Our data have consistently supported a role for sustained Nrf2 activation in pulmonary protection by TrxR1 inhibitors in vivo and in vitro (4, 13, 14, 29). The lack of sustained Nrf2 activation in ATG-treated hyperoxia-exposed C57BL/6 mice in the 0- to 14-day model, as evidenced by Nqo1 and Hmox1 levels at 72 h, is in contrast with our previous findings in C3H/HeN mice (13). In our previous studies we did not detect an effect of ATG on indexes of Nrf2 activation at 24 h; however, at 72 h, two-way ANOVA indicated an independent effect of ATG on Nqo1 and Hmox1 expression. The highest transcript levels were in ATG-treated hyperoxia-exposed C3H/HeN mice, suggesting synergism between ATG and hyperoxia on Nrf2 activation. In the current studies we detected an effect of ATG on Hmox1, but not Nqo1, expression at 24 h in the 0- to 14-day model, but no effect of ATG was detected at 72 h. We interpret the lack of an effect of ATG on alveolarization in the 0- to 14-day C57BL/6 BPD model, when combined with the lack of sustained Nrf2 activation, to support our overall hypothesis that the protective effects of ATG are likely to be Nrf2-mediated.
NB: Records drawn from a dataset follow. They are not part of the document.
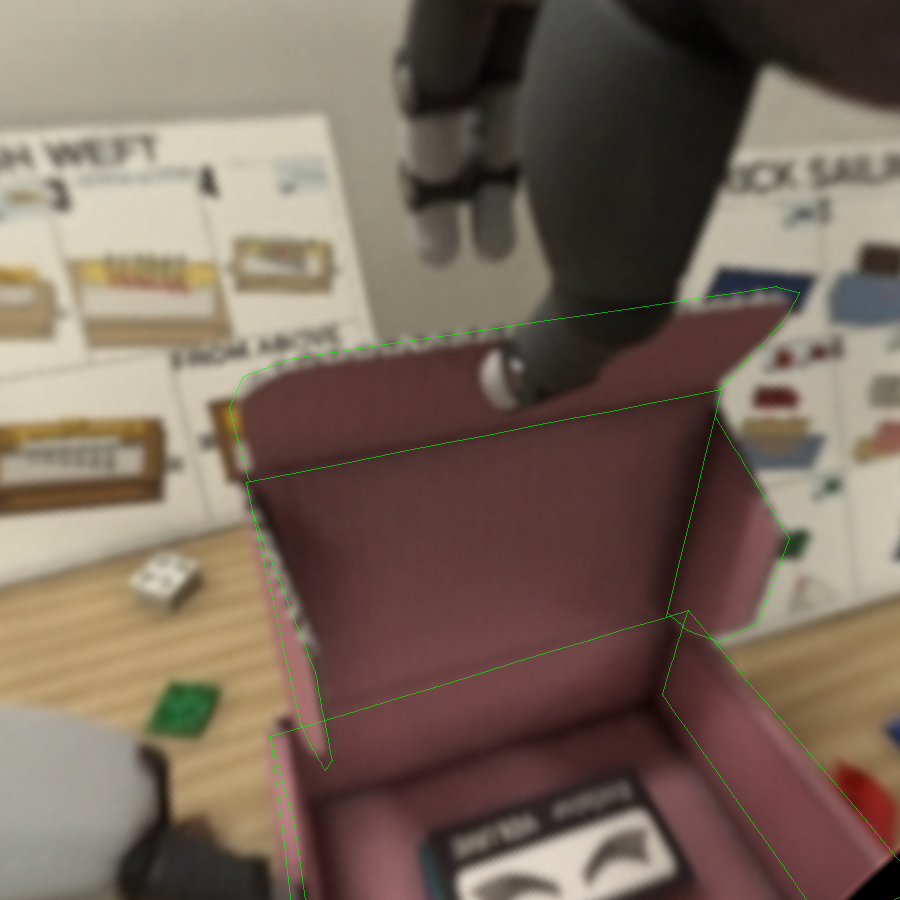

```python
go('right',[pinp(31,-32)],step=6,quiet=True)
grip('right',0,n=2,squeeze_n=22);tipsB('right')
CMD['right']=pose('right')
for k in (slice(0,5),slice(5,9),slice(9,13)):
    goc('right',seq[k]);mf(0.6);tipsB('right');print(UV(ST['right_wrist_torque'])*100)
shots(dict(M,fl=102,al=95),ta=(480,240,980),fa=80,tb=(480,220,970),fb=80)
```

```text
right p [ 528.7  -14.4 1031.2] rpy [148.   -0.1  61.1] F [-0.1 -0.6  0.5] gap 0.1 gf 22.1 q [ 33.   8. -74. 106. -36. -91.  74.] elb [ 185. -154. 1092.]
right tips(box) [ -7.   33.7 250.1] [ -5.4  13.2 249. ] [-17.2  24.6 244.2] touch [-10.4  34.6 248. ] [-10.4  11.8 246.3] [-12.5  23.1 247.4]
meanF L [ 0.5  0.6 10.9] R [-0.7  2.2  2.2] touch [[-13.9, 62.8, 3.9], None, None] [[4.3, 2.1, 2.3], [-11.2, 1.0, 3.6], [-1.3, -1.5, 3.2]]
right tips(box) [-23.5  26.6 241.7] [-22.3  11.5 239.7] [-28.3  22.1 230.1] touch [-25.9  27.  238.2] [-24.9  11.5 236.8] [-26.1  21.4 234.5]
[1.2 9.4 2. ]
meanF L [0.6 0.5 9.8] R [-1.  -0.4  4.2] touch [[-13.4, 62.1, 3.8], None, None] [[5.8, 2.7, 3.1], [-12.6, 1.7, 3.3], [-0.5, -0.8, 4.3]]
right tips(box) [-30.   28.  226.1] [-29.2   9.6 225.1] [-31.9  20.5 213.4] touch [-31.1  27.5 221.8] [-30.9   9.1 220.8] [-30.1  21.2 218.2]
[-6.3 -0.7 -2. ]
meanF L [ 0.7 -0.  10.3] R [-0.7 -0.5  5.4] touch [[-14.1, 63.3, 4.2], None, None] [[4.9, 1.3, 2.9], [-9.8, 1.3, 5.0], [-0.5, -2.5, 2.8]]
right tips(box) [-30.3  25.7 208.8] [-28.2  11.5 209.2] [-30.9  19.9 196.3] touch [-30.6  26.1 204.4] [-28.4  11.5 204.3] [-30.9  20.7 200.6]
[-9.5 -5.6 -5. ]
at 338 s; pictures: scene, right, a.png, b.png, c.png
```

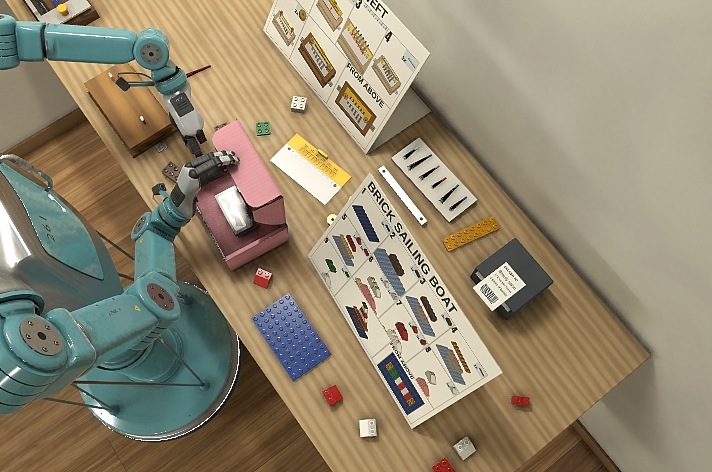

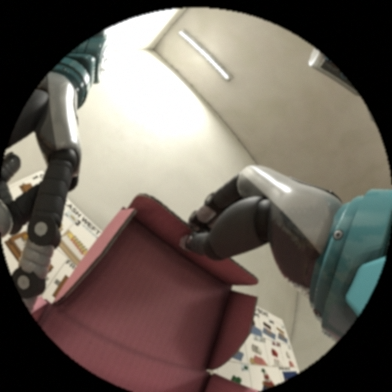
Our novel findings support the role of sustained Nrf2 activation as a mechanism by which TrxR1 inhibitors attenuate lung injury. Nonetheless, the lack of comparable efficacy in the C57BL/6 strain is emblematic of the inherent challenges of studying BPD by exposing neonatal mice to hyperoxia. In addition to recent suggestions regarding use of complementary animal models in BPD studies, our findings provide a rationale for the performance of mechanistic and/or therapeutic BPD studies in more than one murine strain (1). In conclusion, our findings highlight the need to exercise caution when attempting to extrapolate the benefits of candidate therapies between inbred strains of mice.

GRANTS

This work is supported by National Institutes of Health Grants R01-HL-119280 (to T. E. Tipple) and R01-HD-0888033 (to L. K. Rogers).

DISCLOSURES

No conflicts of interest, financial or otherwise, are declared by the authors.

AUTHOR CONTRIBUTIONS

Q.L., T.J., L.K.R., and T.E.T. conceived and designed research; Q.L., R.L., S.B.W., K.D., C.R., and L.K.R. performed experiments; Q.L., R.L., S.B.W., K.D., C.R., T.J., L.K.R., and T.E.T. analyzed data; Q.L., R.L., K.D., T.J., L.K.R., and T.E.T. interpreted results of experiments; Q.L. and T.E.T. prepared figures; Q.L. and T.E.T. drafted manuscript; Q.L. and T.E.T. edited and revised manuscript; Q.L., R.L., S.B.W., K.D., C.R., T.J., L.K.R., and T.E.T. approved final version of manuscript.